Magmagenesis at the Eocene Electric Peak–Sepulcher Mountain complex, Absaroka Volcanic Province, USA

Abstract

Igneous rocks exposed on Electric Peak and Sepulcher Mountain represent the preserved intrusive and extrusive components of an early Eocene, calc-alkaline eruptive center in the Absaroka Volcanic Province (AVP) of Montana and Wyoming, USA. The Electric Peak stock has an outcrop area of ∼1 km 2 and consists of six discrete phases ranging in composition from quartz diorite to granite, representing multiple small intrusions of compositionally distinct magmas. Lava flows and dikes on Sepulcher Mountain are basaltic–andesitic to dacitic in composition with silicic rocks generally peripheral to mafic rocks. Important geochemical characteristics of the rocks from both localities include high Ni and Cr concentrations in andesitic and dacitic rocks, lower rare earth element (REE) concentrations in evolved rocks relative to more mafic rocks, and variable Sr and Nd isotopic ratios. Although petrographic evidence permissive of magma mixing is limited, compositional data suggest that andesitic rocks are hybrids formed by mixing variably fractionated and contaminated mantle-derived mafic magmas with diverse composition silicic crustal melts derived from partial melting of amphibolitic lower- to mid-crustal rocks.
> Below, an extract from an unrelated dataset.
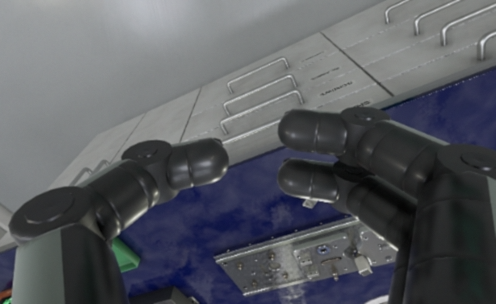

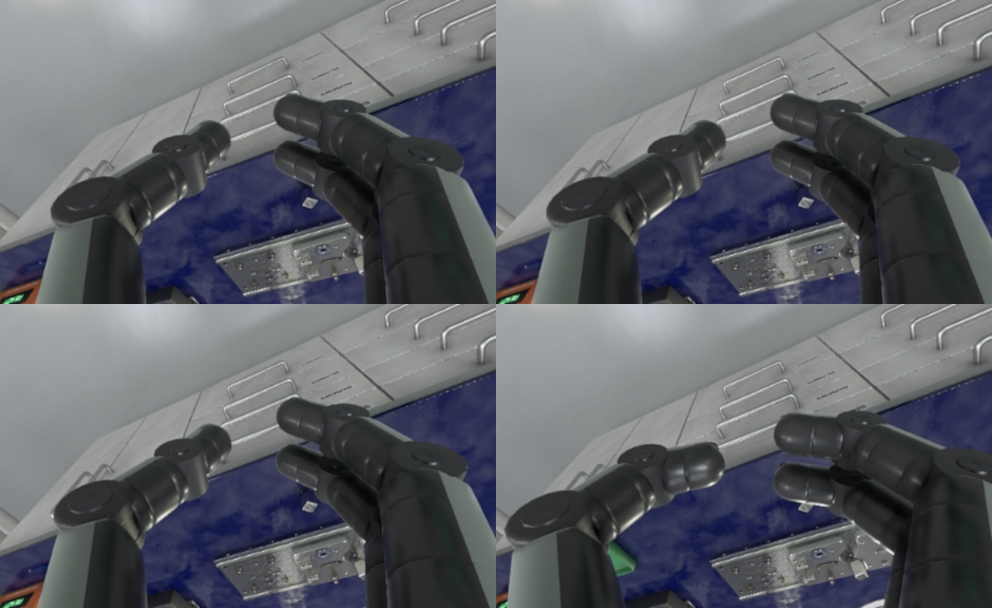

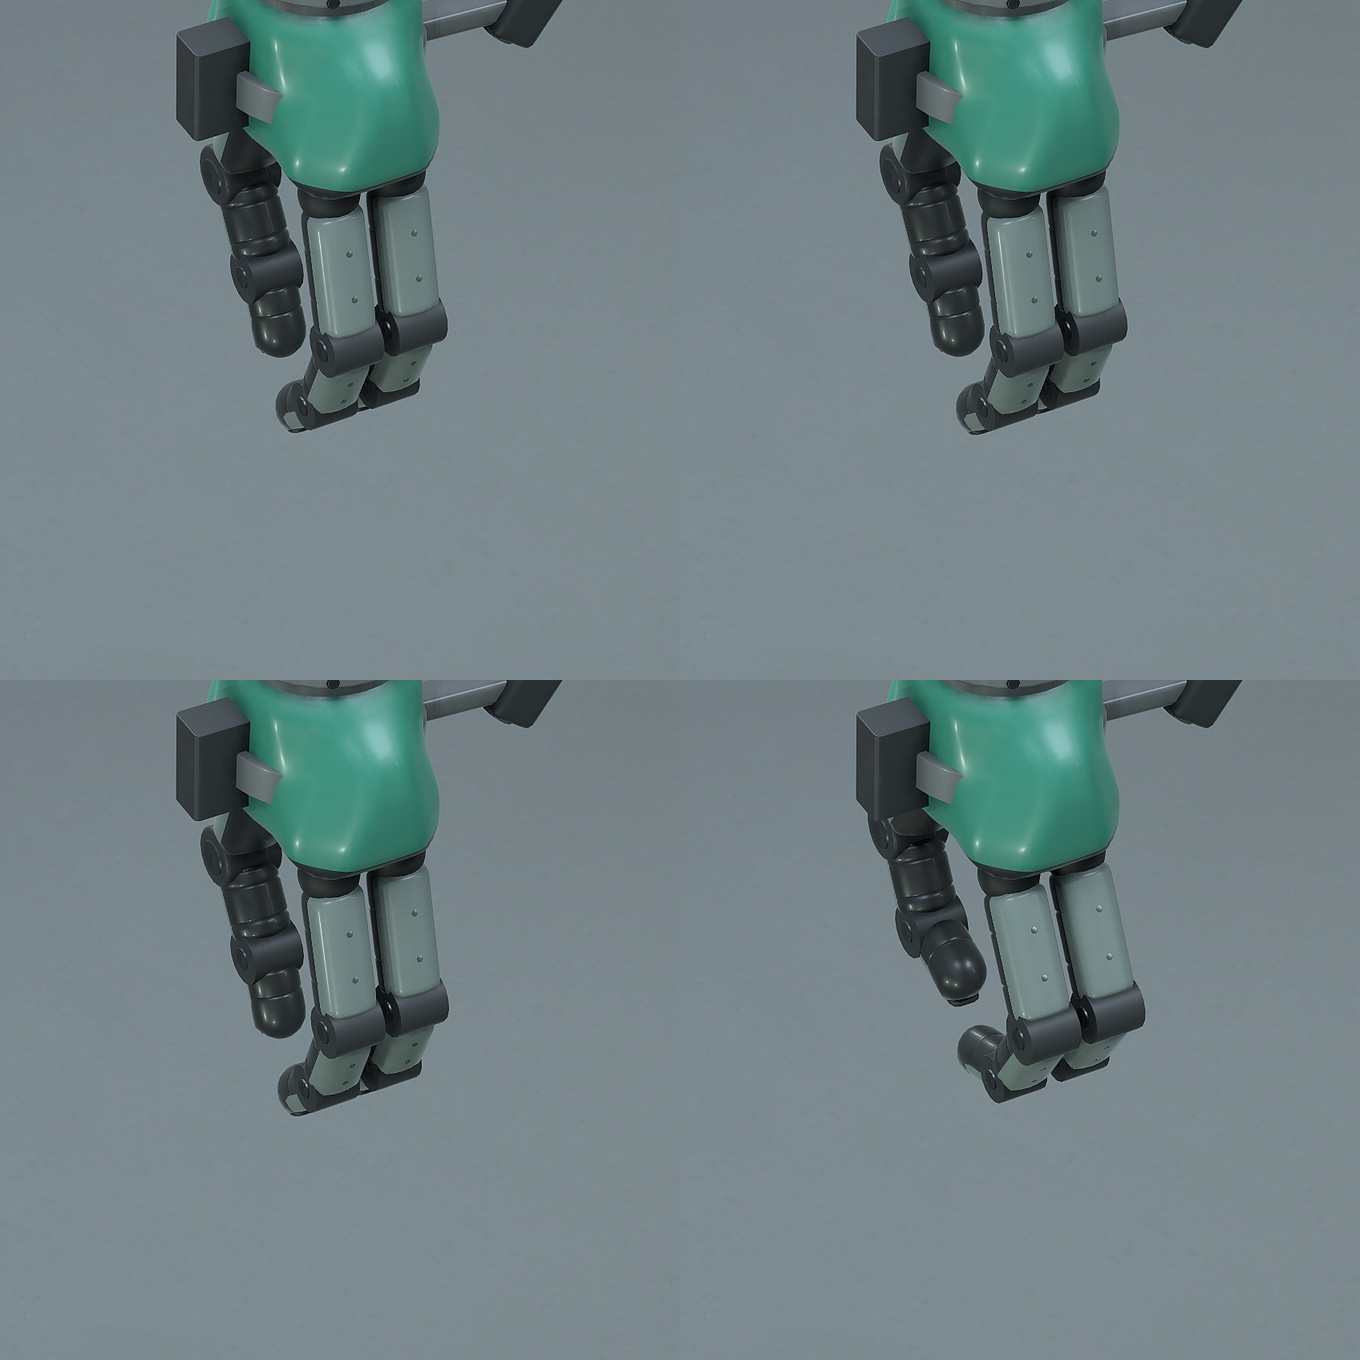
Isotopic and trace element systematics of mafic rocks, such as high ratios of large ion lithophile to high field strength elements, also suggest that parental magmas were derived from melting of subduction-modified lithospheric mantle. The significance of these results is that the calc-alkaline nature of the center was inherited from crustal processes, whereas the arc-like trace element signature reflects generation of the magmas in a tectonic environment related to geometrically complex subduction of the Farallon plate under the North American continent.